Si ripromette, se serve, di far aggiungere un chiavistello alla porta, per star sicuri che tu possa dormire tranquilla. Poi ti farà sapere, dopo aver chiamato in caserma, il numero della pratica, casomai cambiassi idea sul discorso denuncia.
Ringrazi, vi stringete la mano. Mentre gira la maniglia, sorridente, chiedi come mai non t’aveva detto del problema alla porta, che la chiave andava girata.
La mano scatta, la porta si richiude. Con la sua voce, ora frettolosa, ma sempre decisa, ti fa presente che quanto dici è impossibile, è una raccomandazione basilare (ba-si-la-re) per ogni nuovo inquilino, lui ha proprio un decalogo che sciorina come un notaio.
“Magari quel giorno sarai stata distratta, son cose che capitano, no?”
Scuoti la testa, dici che sicuro sarà andata così; vuoi solo uscire, guadagnare spazio e far smettere i tremiti.
Il trillo ti forza le palpebre. Sei crollata a un certo punto della mattinata, e adesso ti trascini allo spioncino della porta. Forse è pomeriggio, di sicuro non è ora di attaccare, altrimenti avresti chissà quante notifiche. Ancora intontita, sbatti contro lo spigolo del tavolo. Bestemmi.

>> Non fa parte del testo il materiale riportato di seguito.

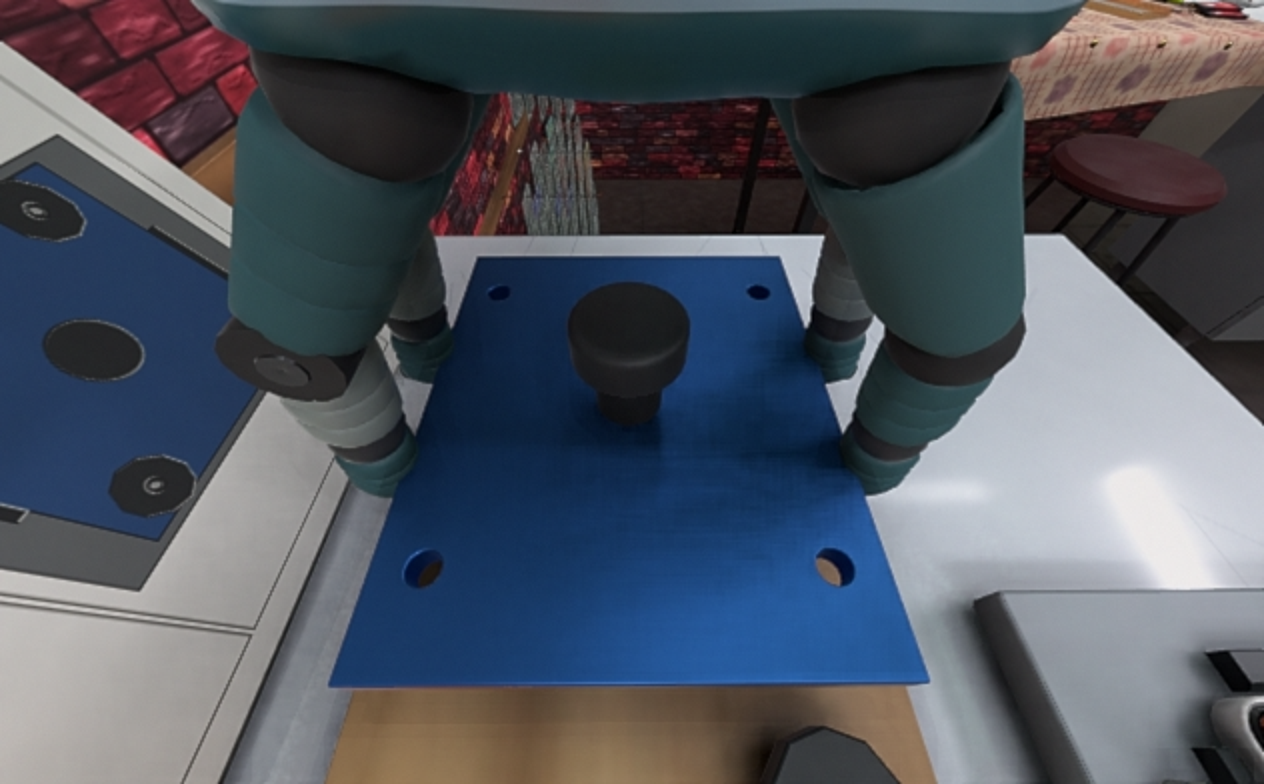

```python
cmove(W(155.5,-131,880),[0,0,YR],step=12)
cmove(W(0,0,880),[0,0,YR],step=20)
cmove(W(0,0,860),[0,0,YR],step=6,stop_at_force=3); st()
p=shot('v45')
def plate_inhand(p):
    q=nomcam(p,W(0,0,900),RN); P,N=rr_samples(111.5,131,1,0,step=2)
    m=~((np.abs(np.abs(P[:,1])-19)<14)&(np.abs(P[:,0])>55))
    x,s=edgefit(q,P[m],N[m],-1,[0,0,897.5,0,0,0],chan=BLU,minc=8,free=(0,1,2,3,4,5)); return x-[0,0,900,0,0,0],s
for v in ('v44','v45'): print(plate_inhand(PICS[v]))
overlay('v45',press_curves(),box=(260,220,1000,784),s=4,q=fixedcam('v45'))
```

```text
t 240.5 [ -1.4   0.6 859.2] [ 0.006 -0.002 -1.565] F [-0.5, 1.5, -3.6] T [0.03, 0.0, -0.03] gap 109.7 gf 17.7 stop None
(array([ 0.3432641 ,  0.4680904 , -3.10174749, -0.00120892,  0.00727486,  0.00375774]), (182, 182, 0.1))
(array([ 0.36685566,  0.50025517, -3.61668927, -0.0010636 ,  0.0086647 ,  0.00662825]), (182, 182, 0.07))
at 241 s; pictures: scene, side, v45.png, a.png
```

Dal tondo di vetro lo riconosci. Ha un mazzo di rose bianche in mano. Con lui c’è una ragazza; bionda, una tuta che sa di fine settimana casalingo, la smorfia di tensione sui denti, che uncinano il labbro superiore. Ha una busta di cartone colorato che penzola lungo il fianco.
Il cuore batte come se volesse uscire, aprire la porta e andare oltre quei due.

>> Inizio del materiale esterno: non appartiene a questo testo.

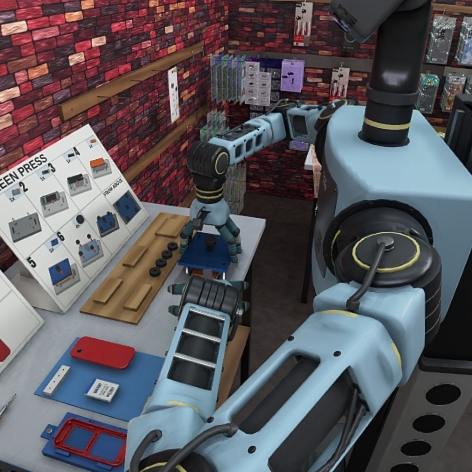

Lei dice: “Ciao, siamo quelli del piano di sotto, volevamo scusarci”.
Come apri lei si lancia in lacrime ad abbracciarti, il petto che ti si fa umido; il quasi stupratore, intanto, sguscia verso l’interno a capo chino. Si ferma accanto alla ragazza, vi abbraccia entrambe piangendo pure lui. L’alito non puzza più di vodka, ma di tartaro.
“Scusami – dice lui – sono mortificato”.
“Scusaci – fa lei – non abbiamo parole per quello che è successo”.

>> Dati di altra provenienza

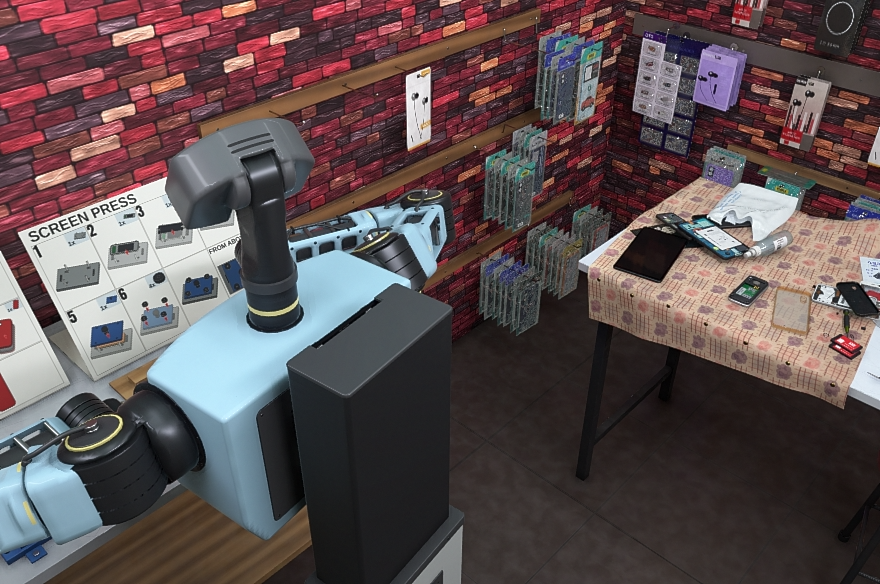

Scoppi a piangere anche tu, buttando un occhio all’uscio spalancato – hai visto mai che qualcuno passi e veda tre frignoni e una casa in disordine. Ma è il contatto fisico a far montare il disagio, così scansi i loro corpi chiedendo se vogliono qualcosa. Un caffè, dei biscotti.
Lei dice: “No, ci mancherebbe, davvero, non ti disturbare”.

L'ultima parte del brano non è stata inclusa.